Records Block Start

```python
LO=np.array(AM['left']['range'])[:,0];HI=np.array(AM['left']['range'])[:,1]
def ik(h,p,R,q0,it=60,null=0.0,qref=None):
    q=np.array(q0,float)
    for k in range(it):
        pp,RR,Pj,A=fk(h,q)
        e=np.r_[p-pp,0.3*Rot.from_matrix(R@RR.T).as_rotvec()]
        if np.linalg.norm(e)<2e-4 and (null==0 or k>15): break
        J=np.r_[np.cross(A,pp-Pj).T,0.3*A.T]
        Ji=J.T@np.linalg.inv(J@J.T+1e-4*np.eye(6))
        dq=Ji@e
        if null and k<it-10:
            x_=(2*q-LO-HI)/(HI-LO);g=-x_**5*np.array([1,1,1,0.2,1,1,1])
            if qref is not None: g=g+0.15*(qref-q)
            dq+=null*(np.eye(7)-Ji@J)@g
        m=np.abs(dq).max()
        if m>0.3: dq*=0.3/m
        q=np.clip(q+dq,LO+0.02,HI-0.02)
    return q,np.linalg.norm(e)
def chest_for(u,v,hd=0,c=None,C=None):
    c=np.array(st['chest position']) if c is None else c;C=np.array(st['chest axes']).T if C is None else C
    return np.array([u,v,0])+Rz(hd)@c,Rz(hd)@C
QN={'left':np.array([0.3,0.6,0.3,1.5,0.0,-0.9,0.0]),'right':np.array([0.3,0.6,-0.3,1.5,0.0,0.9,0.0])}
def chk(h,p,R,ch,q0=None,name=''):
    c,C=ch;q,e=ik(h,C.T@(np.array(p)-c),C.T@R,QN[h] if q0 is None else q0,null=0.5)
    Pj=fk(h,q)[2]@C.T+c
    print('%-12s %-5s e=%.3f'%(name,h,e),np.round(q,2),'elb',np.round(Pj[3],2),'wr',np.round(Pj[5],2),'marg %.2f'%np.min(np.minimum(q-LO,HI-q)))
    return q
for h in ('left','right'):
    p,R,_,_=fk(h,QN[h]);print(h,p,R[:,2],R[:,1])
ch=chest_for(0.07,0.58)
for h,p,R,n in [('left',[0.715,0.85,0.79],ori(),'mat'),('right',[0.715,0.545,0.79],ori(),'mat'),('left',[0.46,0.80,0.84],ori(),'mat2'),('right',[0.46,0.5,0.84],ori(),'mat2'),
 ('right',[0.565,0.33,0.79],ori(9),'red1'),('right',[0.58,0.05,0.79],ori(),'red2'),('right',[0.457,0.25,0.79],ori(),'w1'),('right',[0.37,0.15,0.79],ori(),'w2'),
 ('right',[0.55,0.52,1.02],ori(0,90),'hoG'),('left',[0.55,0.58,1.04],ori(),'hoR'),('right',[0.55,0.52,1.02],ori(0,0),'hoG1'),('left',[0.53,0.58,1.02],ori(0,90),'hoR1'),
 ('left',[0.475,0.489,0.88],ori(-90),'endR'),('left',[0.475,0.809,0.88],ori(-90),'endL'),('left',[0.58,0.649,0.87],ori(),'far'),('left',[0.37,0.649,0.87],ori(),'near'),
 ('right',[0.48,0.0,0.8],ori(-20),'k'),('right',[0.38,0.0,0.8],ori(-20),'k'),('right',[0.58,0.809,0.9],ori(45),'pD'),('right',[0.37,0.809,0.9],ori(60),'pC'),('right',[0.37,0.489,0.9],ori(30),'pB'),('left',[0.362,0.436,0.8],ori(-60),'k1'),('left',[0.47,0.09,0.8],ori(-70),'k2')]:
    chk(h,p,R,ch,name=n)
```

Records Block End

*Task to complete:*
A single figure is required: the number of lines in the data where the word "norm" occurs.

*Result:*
2